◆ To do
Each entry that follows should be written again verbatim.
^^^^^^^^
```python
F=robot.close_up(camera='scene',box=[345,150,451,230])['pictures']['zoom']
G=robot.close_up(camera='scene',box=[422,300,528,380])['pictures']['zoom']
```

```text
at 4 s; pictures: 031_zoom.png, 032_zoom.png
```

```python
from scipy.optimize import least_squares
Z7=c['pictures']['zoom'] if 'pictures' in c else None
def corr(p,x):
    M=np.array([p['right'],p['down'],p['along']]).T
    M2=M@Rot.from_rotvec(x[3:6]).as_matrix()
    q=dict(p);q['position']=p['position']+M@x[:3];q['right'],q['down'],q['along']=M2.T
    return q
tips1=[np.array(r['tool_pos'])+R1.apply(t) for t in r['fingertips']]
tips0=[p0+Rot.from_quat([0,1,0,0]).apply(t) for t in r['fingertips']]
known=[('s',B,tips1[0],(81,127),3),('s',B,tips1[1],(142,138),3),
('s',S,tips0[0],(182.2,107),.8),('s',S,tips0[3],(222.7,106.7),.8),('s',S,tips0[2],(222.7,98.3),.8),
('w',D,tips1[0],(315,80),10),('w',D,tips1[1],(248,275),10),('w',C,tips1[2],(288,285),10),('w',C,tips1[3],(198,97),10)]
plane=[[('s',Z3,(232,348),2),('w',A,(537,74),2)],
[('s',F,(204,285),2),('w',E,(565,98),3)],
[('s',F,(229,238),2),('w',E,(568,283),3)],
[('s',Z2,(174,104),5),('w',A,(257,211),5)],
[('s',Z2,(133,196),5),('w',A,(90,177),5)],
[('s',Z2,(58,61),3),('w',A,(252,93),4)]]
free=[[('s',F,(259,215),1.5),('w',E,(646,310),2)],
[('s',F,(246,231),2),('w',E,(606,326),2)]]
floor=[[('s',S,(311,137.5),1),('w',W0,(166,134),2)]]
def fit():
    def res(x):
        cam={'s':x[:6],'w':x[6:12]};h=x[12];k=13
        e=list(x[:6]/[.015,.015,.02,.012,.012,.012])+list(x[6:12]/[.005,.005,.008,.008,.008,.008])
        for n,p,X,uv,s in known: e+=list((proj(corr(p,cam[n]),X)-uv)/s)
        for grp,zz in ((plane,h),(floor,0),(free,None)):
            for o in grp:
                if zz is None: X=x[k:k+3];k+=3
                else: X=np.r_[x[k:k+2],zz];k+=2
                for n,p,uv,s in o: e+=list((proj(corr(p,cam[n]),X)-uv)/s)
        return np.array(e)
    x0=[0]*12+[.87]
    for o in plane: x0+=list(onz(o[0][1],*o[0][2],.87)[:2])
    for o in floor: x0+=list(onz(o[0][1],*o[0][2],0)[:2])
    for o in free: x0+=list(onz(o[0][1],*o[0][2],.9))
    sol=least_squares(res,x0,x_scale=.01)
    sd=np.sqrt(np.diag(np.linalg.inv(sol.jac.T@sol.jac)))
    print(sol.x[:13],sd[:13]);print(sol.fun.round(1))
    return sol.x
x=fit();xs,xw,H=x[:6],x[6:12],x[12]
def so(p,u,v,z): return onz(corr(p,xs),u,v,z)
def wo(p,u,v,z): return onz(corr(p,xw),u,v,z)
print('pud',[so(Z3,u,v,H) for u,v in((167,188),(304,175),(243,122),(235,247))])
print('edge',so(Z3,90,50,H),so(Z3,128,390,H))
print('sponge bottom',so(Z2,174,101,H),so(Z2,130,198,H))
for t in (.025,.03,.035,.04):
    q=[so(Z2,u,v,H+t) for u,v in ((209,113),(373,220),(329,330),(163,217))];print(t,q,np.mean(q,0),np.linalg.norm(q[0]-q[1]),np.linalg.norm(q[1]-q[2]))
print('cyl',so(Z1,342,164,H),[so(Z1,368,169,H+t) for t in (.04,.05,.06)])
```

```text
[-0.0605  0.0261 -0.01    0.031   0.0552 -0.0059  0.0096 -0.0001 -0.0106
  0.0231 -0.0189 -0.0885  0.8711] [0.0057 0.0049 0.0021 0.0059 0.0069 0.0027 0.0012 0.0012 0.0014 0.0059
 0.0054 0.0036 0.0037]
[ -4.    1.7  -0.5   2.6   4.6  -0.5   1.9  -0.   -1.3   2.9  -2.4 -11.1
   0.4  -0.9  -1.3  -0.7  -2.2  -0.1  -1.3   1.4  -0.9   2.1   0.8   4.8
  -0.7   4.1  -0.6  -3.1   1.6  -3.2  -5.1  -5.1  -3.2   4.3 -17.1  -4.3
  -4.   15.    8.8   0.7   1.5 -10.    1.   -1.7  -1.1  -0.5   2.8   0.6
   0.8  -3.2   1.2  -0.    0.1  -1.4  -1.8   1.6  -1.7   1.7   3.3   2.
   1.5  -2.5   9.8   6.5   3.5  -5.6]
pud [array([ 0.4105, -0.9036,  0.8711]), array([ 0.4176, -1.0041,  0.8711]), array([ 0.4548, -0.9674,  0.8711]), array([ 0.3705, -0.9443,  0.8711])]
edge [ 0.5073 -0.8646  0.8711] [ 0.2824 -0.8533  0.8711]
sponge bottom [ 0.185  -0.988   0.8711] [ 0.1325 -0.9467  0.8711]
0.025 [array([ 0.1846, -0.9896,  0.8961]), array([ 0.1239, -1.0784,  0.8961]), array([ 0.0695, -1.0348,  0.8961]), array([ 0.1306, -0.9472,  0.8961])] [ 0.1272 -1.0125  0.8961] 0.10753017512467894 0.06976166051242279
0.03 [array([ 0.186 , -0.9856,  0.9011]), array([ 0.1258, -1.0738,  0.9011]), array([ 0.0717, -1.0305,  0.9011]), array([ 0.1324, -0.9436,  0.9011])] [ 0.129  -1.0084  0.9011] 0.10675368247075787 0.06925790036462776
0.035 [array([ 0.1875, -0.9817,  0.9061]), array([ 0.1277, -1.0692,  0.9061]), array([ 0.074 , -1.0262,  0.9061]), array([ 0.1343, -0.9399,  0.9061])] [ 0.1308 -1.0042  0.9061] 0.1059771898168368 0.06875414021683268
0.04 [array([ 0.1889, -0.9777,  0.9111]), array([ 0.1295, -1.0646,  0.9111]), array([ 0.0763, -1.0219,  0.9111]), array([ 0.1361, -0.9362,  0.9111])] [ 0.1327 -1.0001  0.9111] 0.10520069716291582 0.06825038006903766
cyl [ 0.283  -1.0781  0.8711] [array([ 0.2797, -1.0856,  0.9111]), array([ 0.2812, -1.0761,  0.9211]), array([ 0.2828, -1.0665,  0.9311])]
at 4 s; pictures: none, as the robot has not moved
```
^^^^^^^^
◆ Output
```python
F=robot.close_up(camera='scene',box=[345,150,451,230])['pictures']['zoom']
G=robot.close_up(camera='scene',box=[422,300,528,380])['pictures']['zoom']
```

```text
at 4 s; pictures: 031_zoom.png, 032_zoom.png
```

```python
from scipy.optimize import least_squares
Z7=c['pictures']['zoom'] if 'pictures' in c else None
def corr(p,x):
    M=np.array([p['right'],p['down'],p['along']]).T
    M2=M@Rot.from_rotvec(x[3:6]).as_matrix()
    q=dict(p);q['position']=p['position']+M@x[:3];q['right'],q['down'],q['along']=M2.T
    return q
tips1=[np.array(r['tool_pos'])+R1.apply(t) for t in r['fingertips']]
tips0=[p0+Rot.from_quat([0,1,0,0]).apply(t) for t in r['fingertips']]
known=[('s',B,tips1[0],(81,127),3),('s',B,tips1[1],(142,138),3),
('s',S,tips0[0],(182.2,107),.8),('s',S,tips0[3],(222.7,106.7),.8),('s',S,tips0[2],(222.7,98.3),.8),
('w',D,tips1[0],(315,80),10),('w',D,tips1[1],(248,275),10),('w',C,tips1[2],(288,285),10),('w',C,tips1[3],(198,97),10)]
plane=[[('s',Z3,(232,348),2),('w',A,(537,74),2)],
[('s',F,(204,285),2),('w',E,(565,98),3)],
[('s',F,(229,238),2),('w',E,(568,283),3)],
[('s',Z2,(174,104),5),('w',A,(257,211),5)],
[('s',Z2,(133,196),5),('w',A,(90,177),5)],
[('s',Z2,(58,61),3),('w',A,(252,93),4)]]
free=[[('s',F,(259,215),1.5),('w',E,(646,310),2)],
[('s',F,(246,231),2),('w',E,(606,326),2)]]
floor=[[('s',S,(311,137.5),1),('w',W0,(166,134),2)]]
def fit():
    def res(x):
        cam={'s':x[:6],'w':x[6:12]};h=x[12];k=13
        e=list(x[:6]/[.015,.015,.02,.012,.012,.012])+list(x[6:12]/[.005,.005,.008,.008,.008,.008])
        for n,p,X,uv,s in known: e+=list((proj(corr(p,cam[n]),X)-uv)/s)
        for grp,zz in ((plane,h),(floor,0),(free,None)):
            for o in grp:
                if zz is None: X=x[k:k+3];k+=3
                else: X=np.r_[x[k:k+2],zz];k+=2
                for n,p,uv,s in o: e+=list((proj(corr(p,cam[n]),X)-uv)/s)
        return np.array(e)
    x0=[0]*12+[.87]
    for o in plane: x0+=list(onz(o[0][1],*o[0][2],.87)[:2])
    for o in floor: x0+=list(onz(o[0][1],*o[0][2],0)[:2])
    for o in free: x0+=list(onz(o[0][1],*o[0][2],.9))
    sol=least_squares(res,x0,x_scale=.01)
    sd=np.sqrt(np.diag(np.linalg.inv(sol.jac.T@sol.jac)))
    print(sol.x[:13],sd[:13]);print(sol.fun.round(1))
    return sol.x
x=fit();xs,xw,H=x[:6],x[6:12],x[12]
def so(p,u,v,z): return onz(corr(p,xs),u,v,z)
def wo(p,u,v,z): return onz(corr(p,xw),u,v,z)
print('pud',[so(Z3,u,v,H) for u,v in((167,188),(304,175),(243,122),(235,247))])
print('edge',so(Z3,90,50,H),so(Z3,128,390,H))
print('sponge bottom',so(Z2,174,101,H),so(Z2,130,198,H))
for t in (.025,.03,.035,.04):
    q=[so(Z2,u,v,H+t) for u,v in ((209,113),(373,220),(329,330),(163,217))];print(t,q,np.mean(q,0),np.linalg.norm(q[0]-q[1]),np.linalg.norm(q[1]-q[2]))
print('cyl',so(Z1,342,164,H),[so(Z1,368,169,H+t) for t in (.04,.05,.06)])
```

```text
[-0.0605  0.0261 -0.01    0.031   0.0552 -0.0059  0.0096 -0.0001 -0.0106
  0.0231 -0.0189 -0.0885  0.8711] [0.0057 0.0049 0.0021 0.0059 0.0069 0.0027 0.0012 0.0012 0.0014 0.0059
 0.0054 0.0036 0.0037]
[ -4.    1.7  -0.5   2.6   4.6  -0.5   1.9  -0.   -1.3   2.9  -2.4 -11.1
   0.4  -0.9  -1.3  -0.7  -2.2  -0.1  -1.3   1.4  -0.9   2.1   0.8   4.8
  -0.7   4.1  -0.6  -3.1   1.6  -3.2  -5.1  -5.1  -3.2   4.3 -17.1  -4.3
  -4.   15.    8.8   0.7   1.5 -10.    1.   -1.7  -1.1  -0.5   2.8   0.6
   0.8  -3.2   1.2  -0.    0.1  -1.4  -1.8   1.6  -1.7   1.7   3.3   2.
   1.5  -2.5   9.8   6.5   3.5  -5.6]
pud [array([ 0.4105, -0.9036,  0.8711]), array([ 0.4176, -1.0041,  0.8711]), array([ 0.4548, -0.9674,  0.8711]), array([ 0.3705, -0.9443,  0.8711])]
edge [ 0.5073 -0.8646  0.8711] [ 0.2824 -0.8533  0.8711]
sponge bottom [ 0.185  -0.988   0.8711] [ 0.1325 -0.9467  0.8711]
0.025 [array([ 0.1846, -0.9896,  0.8961]), array([ 0.1239, -1.0784,  0.8961]), array([ 0.0695, -1.0348,  0.8961]), array([ 0.1306, -0.9472,  0.8961])] [ 0.1272 -1.0125  0.8961] 0.10753017512467894 0.06976166051242279
0.03 [array([ 0.186 , -0.9856,  0.9011]), array([ 0.1258, -1.0738,  0.9011]), array([ 0.0717, -1.0305,  0.9011]), array([ 0.1324, -0.9436,  0.9011])] [ 0.129  -1.0084  0.9011] 0.10675368247075787 0.06925790036462776
0.035 [array([ 0.1875, -0.9817,  0.9061]), array([ 0.1277, -1.0692,  0.9061]), array([ 0.074 , -1.0262,  0.9061]), array([ 0.1343, -0.9399,  0.9061])] [ 0.1308 -1.0042  0.9061] 0.1059771898168368 0.06875414021683268
0.04 [array([ 0.1889, -0.9777,  0.9111]), array([ 0.1295, -1.0646,  0.9111]), array([ 0.0763, -1.0219,  0.9111]), array([ 0.1361, -0.9362,  0.9111])] [ 0.1327 -1.0001  0.9111] 0.10520069716291582 0.06825038006903766
cyl [ 0.283  -1.0781  0.8711] [array([ 0.2797, -1.0856,  0.9111]), array([ 0.2812, -1.0761,  0.9211]), array([ 0.2828, -1.0665,  0.9311])]
at 4 s; pictures: none, as the robot has not moved
```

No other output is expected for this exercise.